Best 55-inch TVs Buying Guide: Welcome to What Hi-Fi?'s guide to the best 55-inch 4K TVs you can buy in 2022.

55-inch TVs are the sweet spot for many people – more visually impressive than smaller sets, more able to fit in a tight space than giant, big-screen TVs. And it's an increasingly popular size now that more and more of us are enjoying 4K content.

Take the time to make sure your choice of TV has the connections you need and the feature support to watch your favourite streaming services. You can rest assured all the below sets deliver great pictures, while some come with upgraded TV speakers that offer high-quality sound, too.

It's a great time to upgrade your home entertainment experience and, for many people, a 55-inch TV will be the optimum size. If that's you, read on, because we've trimmed down our list of the best TVs to bring you a specific run down of the best 55-inch TV sets currently available.

How do we choose the best 55-inch TVs?

Here at What Hi-Fi? we review hundreds of products every year. So how do we come to our review verdicts? And why can you trust them? The What Hi-Fi? team has more than 100 years experience of reviewing, testing and writing about consumer electronics.

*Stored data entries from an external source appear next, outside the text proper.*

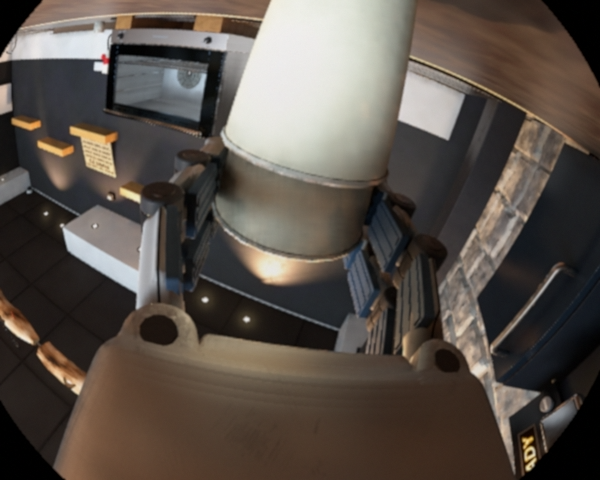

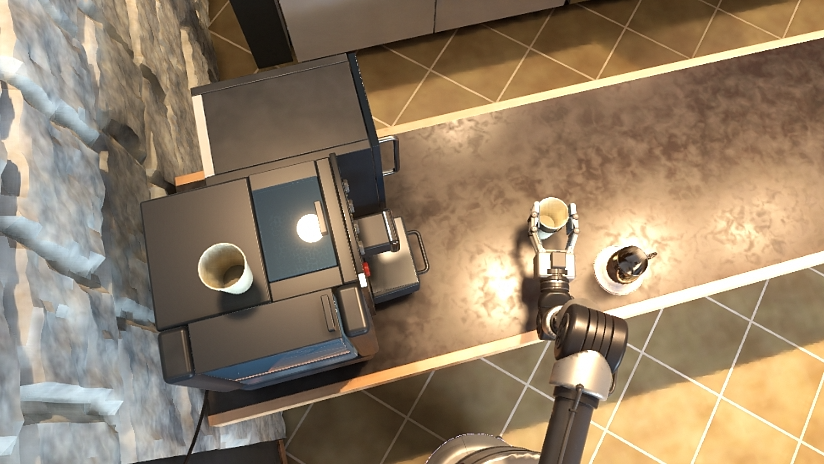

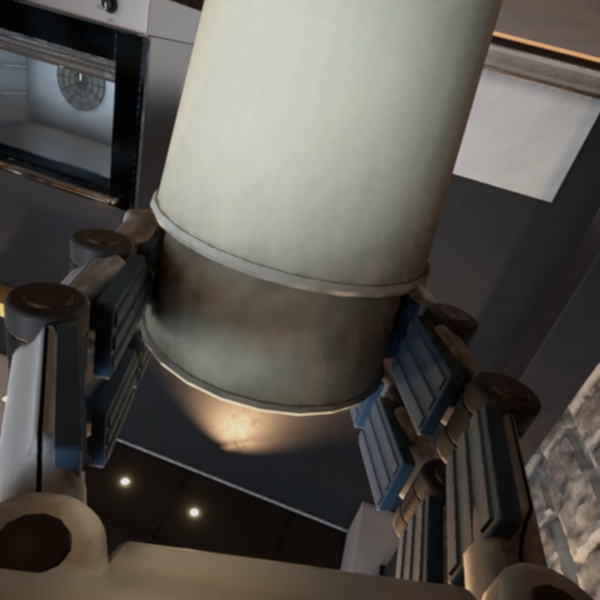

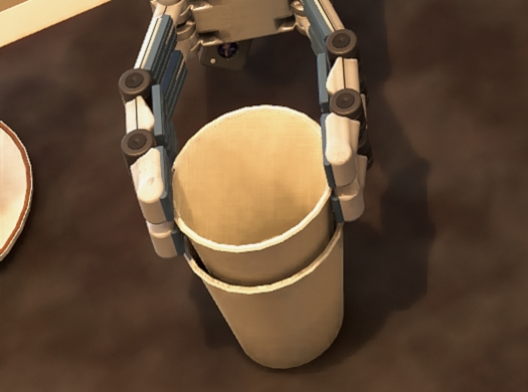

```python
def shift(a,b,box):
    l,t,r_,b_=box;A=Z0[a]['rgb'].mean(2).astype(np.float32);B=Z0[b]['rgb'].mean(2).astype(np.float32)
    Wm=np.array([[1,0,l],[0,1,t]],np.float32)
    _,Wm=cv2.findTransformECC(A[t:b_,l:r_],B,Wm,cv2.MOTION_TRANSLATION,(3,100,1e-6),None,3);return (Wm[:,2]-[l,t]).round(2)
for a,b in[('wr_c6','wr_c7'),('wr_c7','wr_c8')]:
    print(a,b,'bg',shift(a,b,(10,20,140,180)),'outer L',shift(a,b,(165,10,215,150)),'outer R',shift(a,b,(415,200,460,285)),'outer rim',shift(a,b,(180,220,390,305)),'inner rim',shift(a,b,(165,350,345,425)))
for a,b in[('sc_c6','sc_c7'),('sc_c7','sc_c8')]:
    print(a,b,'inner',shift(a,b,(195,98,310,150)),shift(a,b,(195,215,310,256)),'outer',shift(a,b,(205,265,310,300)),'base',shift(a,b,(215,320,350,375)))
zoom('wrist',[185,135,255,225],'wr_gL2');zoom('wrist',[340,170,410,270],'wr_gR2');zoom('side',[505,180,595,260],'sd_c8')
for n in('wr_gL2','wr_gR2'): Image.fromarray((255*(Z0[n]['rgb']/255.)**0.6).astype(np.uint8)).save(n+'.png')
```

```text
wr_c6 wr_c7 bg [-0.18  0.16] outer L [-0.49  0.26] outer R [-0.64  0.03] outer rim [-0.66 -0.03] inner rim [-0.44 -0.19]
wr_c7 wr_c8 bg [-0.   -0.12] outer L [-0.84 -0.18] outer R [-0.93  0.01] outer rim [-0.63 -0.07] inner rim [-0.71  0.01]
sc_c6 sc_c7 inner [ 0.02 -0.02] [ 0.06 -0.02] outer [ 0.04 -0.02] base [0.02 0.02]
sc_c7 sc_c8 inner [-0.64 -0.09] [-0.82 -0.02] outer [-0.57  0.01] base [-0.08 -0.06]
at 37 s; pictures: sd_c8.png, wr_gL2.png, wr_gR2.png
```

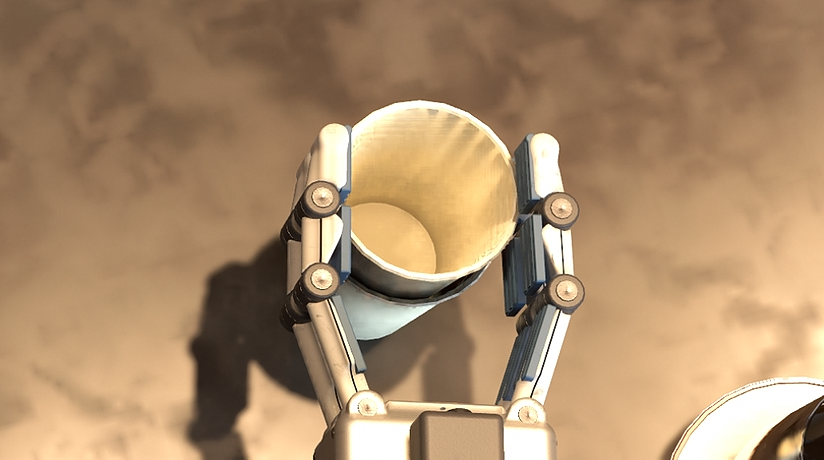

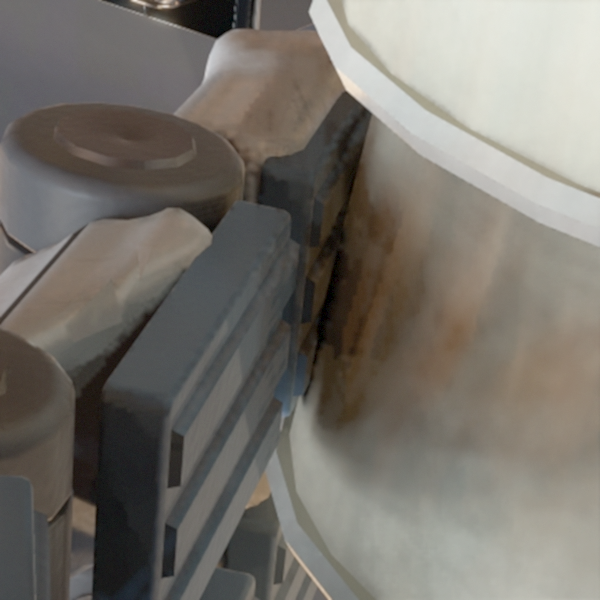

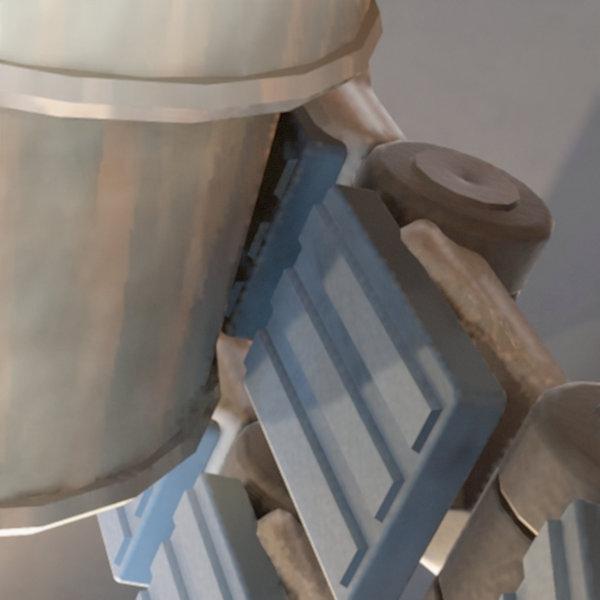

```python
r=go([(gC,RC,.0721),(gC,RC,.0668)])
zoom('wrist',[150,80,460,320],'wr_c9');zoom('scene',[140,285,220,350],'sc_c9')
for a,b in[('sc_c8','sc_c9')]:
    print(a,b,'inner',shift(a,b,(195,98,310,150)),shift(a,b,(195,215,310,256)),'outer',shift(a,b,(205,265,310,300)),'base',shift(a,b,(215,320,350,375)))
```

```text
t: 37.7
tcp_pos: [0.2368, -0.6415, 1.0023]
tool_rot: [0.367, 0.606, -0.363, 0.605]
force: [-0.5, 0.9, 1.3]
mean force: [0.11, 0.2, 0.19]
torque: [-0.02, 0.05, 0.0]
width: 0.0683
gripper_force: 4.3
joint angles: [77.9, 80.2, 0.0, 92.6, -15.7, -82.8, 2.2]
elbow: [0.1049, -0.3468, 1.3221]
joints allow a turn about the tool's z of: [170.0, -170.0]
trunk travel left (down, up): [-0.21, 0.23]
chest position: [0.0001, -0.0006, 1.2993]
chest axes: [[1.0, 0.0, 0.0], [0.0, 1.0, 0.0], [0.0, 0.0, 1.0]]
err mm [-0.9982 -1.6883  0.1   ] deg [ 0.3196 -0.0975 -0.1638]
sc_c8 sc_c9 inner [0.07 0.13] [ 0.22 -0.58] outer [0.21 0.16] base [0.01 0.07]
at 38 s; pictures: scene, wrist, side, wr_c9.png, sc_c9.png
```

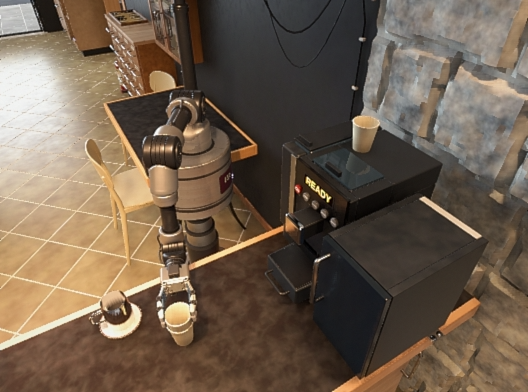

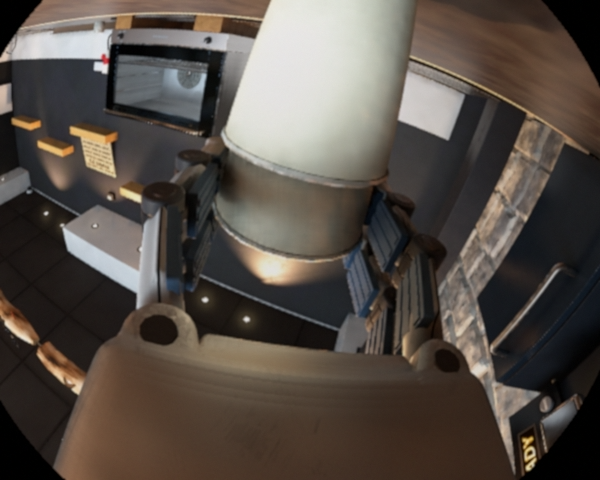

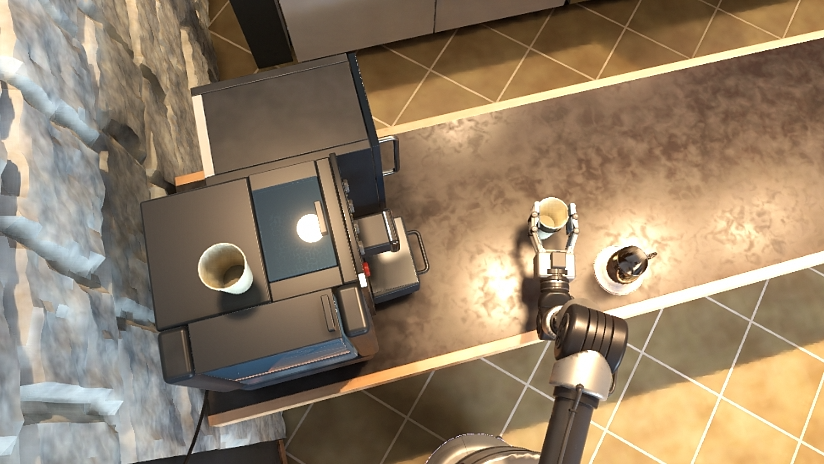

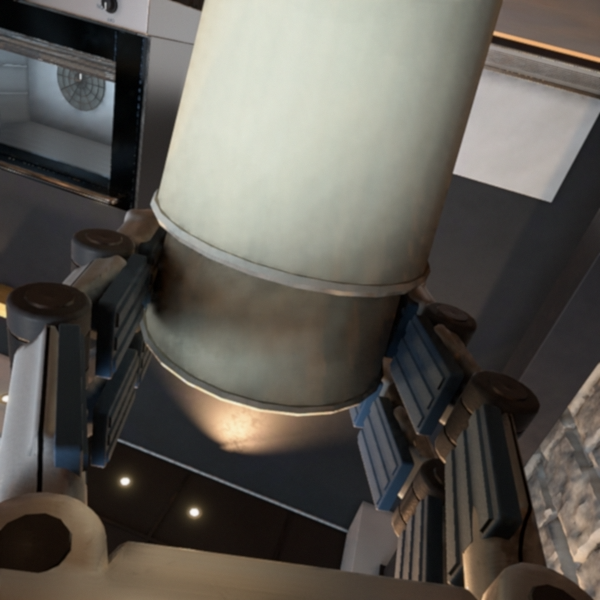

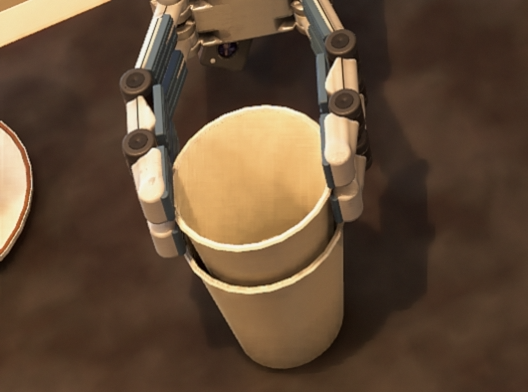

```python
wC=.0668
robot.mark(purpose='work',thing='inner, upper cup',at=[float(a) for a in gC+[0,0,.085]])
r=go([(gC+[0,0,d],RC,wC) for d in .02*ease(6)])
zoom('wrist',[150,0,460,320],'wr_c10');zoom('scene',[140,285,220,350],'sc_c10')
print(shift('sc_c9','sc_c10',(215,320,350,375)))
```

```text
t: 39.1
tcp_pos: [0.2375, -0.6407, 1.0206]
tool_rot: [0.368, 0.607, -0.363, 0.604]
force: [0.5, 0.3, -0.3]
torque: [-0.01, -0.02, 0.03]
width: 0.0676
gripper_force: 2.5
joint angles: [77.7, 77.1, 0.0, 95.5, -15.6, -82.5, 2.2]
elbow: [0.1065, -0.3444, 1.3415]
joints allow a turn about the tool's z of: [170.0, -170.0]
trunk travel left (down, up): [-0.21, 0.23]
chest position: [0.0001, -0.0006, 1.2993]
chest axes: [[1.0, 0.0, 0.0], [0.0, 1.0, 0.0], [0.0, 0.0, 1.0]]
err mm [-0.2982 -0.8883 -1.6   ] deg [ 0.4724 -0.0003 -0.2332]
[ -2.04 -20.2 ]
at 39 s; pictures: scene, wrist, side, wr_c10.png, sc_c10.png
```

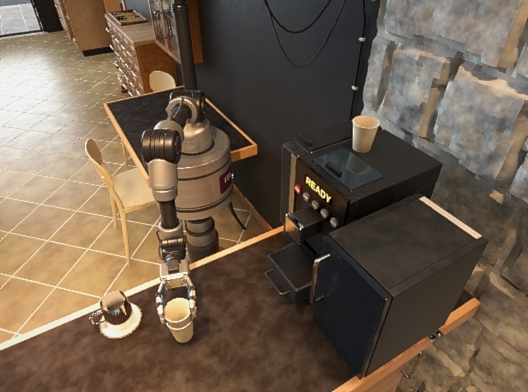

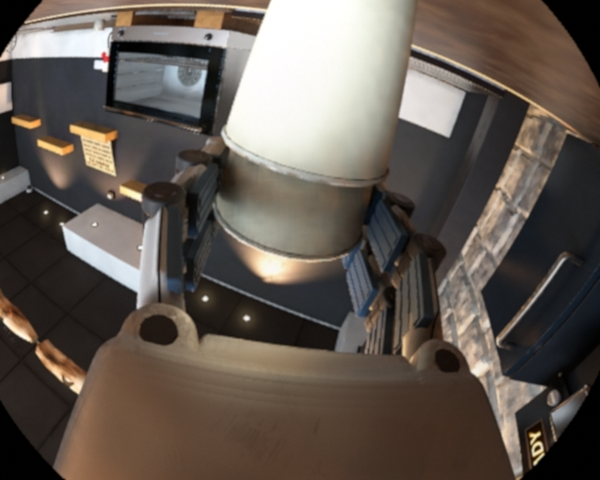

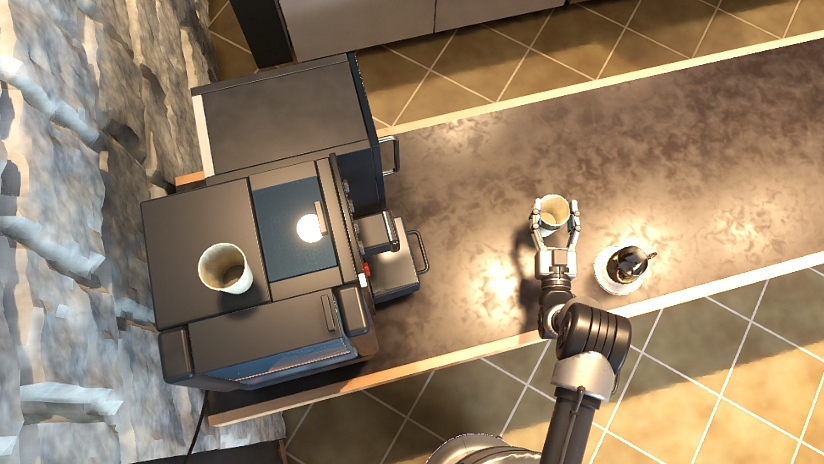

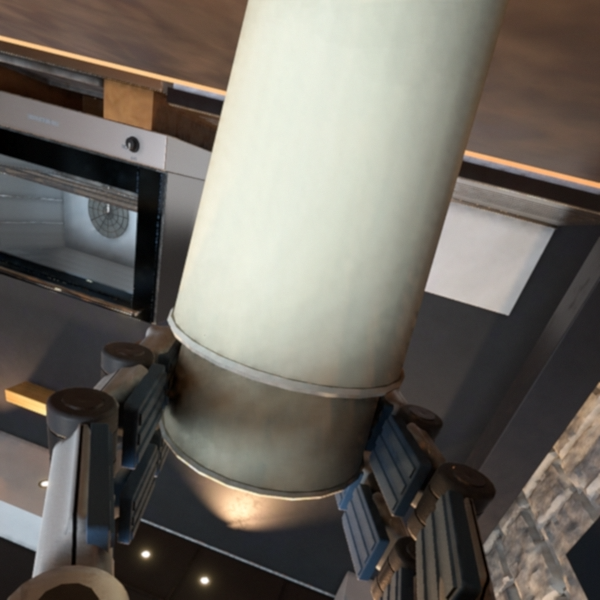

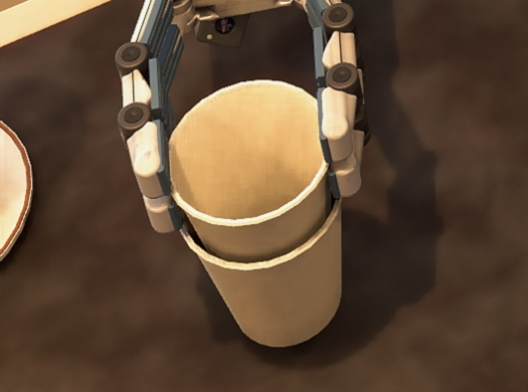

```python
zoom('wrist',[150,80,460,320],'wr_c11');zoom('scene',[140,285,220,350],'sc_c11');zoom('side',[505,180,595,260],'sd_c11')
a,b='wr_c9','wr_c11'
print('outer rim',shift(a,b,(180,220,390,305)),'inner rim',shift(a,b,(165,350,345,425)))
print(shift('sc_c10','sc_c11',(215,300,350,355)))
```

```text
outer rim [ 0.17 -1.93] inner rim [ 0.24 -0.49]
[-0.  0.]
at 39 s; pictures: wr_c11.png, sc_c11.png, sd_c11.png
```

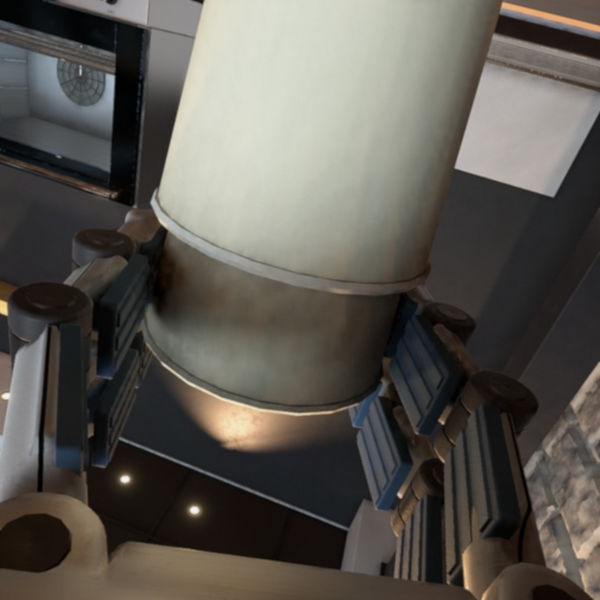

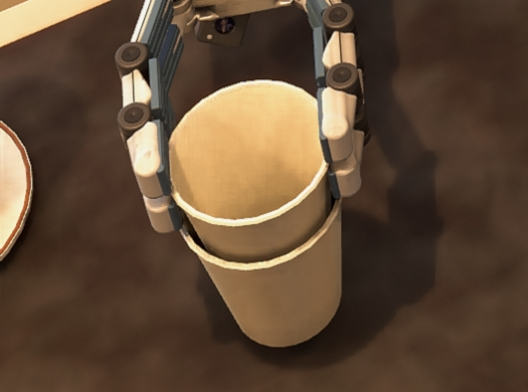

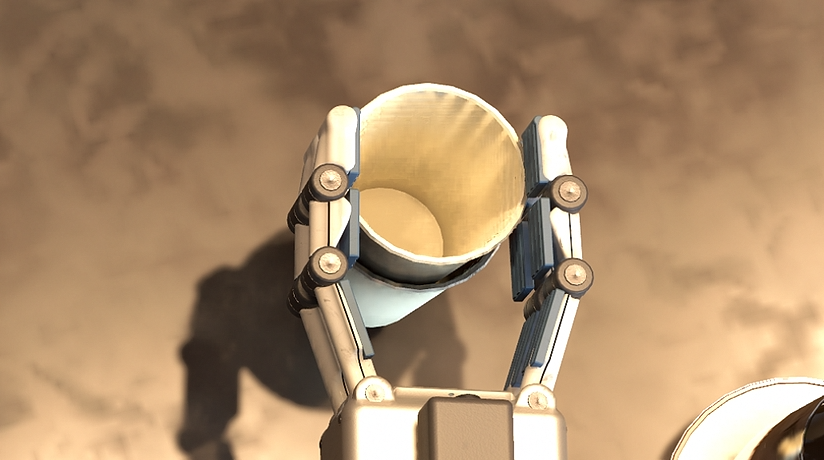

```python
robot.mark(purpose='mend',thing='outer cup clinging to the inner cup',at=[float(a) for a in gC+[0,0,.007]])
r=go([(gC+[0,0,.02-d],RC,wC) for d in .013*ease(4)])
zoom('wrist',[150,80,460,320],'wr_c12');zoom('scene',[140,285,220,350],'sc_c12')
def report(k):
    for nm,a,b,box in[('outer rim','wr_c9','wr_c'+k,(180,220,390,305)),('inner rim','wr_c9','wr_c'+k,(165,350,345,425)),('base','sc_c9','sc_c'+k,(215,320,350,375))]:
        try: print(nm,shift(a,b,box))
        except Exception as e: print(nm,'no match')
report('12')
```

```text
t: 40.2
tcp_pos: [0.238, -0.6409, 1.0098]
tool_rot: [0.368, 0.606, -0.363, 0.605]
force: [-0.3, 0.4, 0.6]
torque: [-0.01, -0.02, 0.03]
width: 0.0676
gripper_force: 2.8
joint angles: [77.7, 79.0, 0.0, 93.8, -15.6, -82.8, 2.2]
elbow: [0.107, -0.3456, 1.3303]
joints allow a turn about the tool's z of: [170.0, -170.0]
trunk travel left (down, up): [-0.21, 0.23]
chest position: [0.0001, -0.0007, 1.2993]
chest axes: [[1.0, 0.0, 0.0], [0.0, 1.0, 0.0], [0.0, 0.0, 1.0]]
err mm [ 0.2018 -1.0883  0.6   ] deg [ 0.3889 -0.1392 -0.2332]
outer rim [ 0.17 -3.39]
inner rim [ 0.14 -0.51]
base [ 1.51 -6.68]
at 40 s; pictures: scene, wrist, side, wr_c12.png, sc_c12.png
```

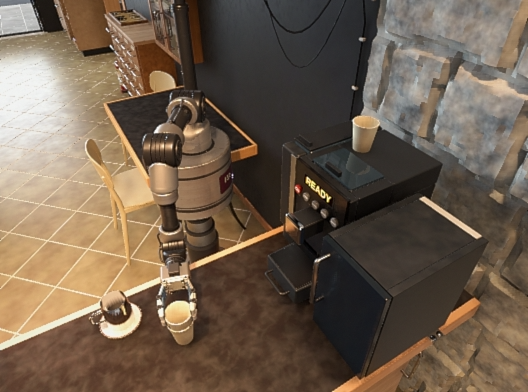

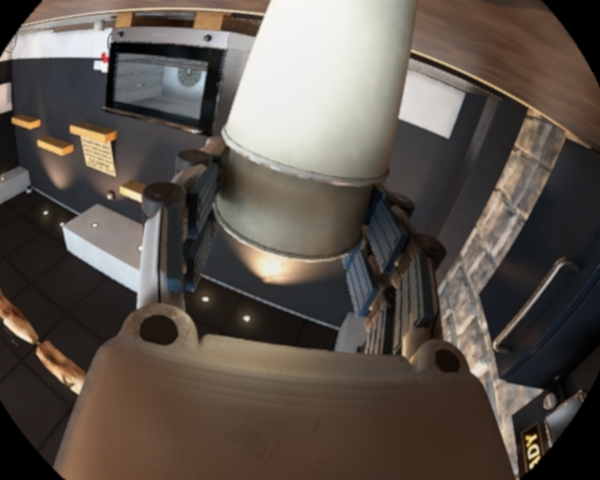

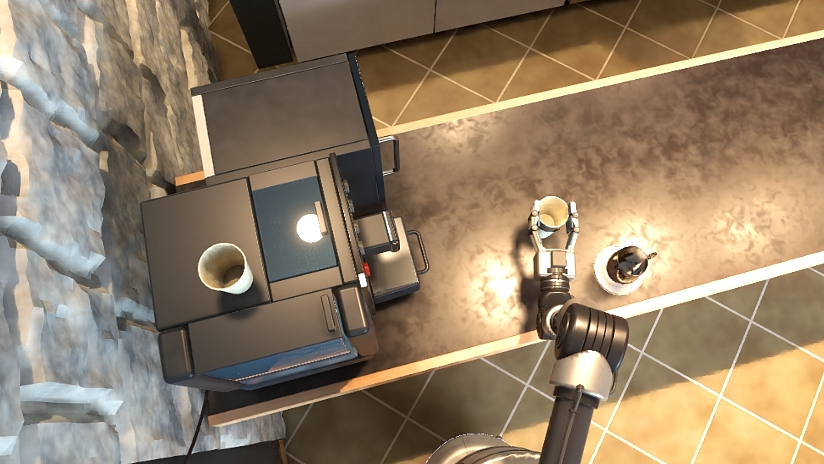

We have state-of-the-art testing facilities in London, Reading and Bath, where our team of expert reviewers do all of our testing. This gives us complete control over the testing process, ensuring consistency. All products are tested in comparison with rival products in the same price category, and all review verdicts are agreed upon by the team as a whole rather than an individual reviewer.

From all of our reviews, we choose the best products to feature in our Best Buys. That's why if you buy one of the products recommended below, or on any other Best Buy page, you can be assured you're getting a What Hi-Fi? approved product.

Best TVs: Sony XR-55A80J

(Image credit: Sony)

1. Sony XR-55A80J

Sony’s step-down OLED might just be the TV of the year

Specifications

Screen size: 55in (also available in 65in, 83in)
Type: OLED
Backlight: not applicable
Resolution: 4K
HDR formats supported: HDR10, HLG, Dolby Vision
Operating system: Google TV
HDMI inputs: 4
ARC/eARC: eARC
Optical output: Yes
Dimensions (hwd, without stand): 71 x 123 x 5.3cm

Reasons to buy

+
Super-sharp and detailed
+
Punchy and vibrant but natural
+
Superb motion handling

Reasons to avoid

-
Incomplete HDMI 2.1 feature set
-
Missing UK catch-up apps

We rate products on a performance-per-pound basis. That’s always been the What Hi-Fi? way. We’re not looking simply for the absolute best product in each category, as that would invariably involve recommending one of the most expensive products in each category; we’re looking for the best bang for your buck. The product that best balances performance, features and price.

That isn’t to say that we’re averse to recommending a premium product when it justifies its high price, and that’s why we were delighted to bestow the full five stars upon Sony’s A90J flagship OLED when we reviewed it a little earlier in the year. Simply put, it’s one of the best TVs you can currently buy.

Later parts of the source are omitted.